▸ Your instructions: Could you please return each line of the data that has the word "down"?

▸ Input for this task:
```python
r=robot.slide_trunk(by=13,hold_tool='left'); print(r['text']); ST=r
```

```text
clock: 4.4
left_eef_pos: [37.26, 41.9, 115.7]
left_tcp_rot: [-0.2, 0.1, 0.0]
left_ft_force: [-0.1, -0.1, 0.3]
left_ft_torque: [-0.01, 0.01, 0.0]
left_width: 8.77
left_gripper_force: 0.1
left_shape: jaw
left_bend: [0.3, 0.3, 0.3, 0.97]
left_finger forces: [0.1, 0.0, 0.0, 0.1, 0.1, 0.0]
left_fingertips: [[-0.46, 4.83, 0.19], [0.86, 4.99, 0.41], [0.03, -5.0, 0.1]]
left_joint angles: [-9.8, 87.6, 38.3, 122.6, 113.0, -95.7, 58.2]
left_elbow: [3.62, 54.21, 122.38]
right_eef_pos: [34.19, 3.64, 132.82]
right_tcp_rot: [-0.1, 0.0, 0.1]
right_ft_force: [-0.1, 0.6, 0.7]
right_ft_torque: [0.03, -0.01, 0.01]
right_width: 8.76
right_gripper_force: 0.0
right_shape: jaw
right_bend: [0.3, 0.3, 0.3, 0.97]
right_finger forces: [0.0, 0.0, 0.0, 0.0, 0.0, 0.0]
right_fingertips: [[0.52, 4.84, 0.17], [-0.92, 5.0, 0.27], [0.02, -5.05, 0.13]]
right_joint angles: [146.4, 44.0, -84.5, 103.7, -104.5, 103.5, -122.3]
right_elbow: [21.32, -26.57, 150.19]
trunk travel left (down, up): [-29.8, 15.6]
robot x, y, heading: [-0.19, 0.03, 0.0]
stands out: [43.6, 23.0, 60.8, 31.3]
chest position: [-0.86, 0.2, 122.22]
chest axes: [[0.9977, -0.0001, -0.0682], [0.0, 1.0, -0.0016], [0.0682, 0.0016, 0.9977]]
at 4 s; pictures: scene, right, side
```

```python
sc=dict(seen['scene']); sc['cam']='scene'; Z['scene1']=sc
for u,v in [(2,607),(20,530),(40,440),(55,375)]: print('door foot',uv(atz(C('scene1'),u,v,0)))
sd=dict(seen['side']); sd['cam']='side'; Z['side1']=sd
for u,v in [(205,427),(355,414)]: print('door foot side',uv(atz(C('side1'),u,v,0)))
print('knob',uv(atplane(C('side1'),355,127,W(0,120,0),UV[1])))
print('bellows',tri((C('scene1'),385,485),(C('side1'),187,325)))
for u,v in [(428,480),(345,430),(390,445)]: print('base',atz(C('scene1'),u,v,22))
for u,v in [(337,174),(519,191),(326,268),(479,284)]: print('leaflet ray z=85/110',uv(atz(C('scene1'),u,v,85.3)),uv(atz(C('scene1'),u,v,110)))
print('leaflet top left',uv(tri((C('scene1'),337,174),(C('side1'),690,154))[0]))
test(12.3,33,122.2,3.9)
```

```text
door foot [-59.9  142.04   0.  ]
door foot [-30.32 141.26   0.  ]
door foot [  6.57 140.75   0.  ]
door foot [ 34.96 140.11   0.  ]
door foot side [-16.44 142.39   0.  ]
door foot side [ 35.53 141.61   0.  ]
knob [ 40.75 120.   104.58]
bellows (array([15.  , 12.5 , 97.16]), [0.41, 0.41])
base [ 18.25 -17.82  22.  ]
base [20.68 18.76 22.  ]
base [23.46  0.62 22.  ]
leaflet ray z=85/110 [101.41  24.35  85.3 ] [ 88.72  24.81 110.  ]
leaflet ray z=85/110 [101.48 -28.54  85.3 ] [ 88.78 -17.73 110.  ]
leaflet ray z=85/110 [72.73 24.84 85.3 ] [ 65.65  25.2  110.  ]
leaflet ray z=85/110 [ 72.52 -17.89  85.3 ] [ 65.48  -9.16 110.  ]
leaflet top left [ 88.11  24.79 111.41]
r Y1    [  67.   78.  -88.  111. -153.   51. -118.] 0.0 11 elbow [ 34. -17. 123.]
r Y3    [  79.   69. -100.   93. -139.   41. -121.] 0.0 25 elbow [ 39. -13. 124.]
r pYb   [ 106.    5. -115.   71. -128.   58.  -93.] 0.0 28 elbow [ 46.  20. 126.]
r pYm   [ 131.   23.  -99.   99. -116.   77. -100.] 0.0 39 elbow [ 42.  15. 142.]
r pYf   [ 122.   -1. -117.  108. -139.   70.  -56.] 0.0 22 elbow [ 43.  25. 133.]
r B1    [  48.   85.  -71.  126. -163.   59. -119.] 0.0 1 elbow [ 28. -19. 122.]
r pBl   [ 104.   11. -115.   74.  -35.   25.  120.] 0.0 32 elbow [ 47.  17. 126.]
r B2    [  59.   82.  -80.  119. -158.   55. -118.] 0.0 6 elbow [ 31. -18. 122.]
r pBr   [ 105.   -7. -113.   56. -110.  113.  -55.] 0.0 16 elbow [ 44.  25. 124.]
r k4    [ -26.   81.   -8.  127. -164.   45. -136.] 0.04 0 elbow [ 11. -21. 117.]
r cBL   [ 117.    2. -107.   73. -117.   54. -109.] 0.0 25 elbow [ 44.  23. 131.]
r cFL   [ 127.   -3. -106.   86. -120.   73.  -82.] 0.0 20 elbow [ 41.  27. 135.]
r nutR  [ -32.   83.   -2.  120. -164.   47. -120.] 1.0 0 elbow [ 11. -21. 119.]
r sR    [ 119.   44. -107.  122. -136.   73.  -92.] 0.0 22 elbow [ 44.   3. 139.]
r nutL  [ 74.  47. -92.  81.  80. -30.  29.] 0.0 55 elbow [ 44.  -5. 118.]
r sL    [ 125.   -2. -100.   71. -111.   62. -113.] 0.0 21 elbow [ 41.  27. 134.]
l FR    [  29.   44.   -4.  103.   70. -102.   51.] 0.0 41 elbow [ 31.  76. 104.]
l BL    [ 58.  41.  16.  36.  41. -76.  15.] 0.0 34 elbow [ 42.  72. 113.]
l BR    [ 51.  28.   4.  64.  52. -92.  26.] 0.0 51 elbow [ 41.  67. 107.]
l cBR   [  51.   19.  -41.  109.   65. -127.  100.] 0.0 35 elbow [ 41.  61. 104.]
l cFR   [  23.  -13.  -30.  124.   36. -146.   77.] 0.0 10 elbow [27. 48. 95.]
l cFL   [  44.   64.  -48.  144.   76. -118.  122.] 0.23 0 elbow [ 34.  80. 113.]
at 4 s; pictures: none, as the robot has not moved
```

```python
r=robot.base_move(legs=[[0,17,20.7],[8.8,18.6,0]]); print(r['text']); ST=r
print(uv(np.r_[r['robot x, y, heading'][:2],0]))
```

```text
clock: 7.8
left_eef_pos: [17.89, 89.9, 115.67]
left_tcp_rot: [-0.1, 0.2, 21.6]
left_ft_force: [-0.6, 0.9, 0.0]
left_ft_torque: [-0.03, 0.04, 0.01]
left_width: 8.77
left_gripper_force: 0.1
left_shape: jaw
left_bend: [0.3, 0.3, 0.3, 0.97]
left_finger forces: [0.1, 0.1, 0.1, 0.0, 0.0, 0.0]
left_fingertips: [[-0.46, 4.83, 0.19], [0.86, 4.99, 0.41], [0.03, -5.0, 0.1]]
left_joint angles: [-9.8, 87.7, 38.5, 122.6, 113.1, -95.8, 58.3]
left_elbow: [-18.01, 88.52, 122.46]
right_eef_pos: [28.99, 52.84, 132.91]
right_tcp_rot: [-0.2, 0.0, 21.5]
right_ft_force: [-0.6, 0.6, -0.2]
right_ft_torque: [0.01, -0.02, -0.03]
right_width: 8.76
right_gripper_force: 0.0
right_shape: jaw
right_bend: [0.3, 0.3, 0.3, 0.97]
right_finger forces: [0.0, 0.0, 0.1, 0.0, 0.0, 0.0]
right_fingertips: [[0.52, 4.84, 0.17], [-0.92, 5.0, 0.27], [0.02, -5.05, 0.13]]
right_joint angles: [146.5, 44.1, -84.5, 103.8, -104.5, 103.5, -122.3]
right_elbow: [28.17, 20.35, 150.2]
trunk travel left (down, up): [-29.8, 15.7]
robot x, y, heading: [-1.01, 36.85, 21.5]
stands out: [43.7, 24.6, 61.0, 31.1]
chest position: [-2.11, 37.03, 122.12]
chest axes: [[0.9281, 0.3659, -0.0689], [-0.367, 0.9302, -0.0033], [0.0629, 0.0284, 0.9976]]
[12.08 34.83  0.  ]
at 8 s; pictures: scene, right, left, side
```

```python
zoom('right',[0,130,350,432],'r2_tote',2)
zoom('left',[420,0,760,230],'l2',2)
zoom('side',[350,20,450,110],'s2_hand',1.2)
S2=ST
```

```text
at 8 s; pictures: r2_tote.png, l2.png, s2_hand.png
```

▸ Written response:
trunk travel left (down, up): [-29.8, 15.6]
trunk travel left (down, up): [-29.8, 15.7]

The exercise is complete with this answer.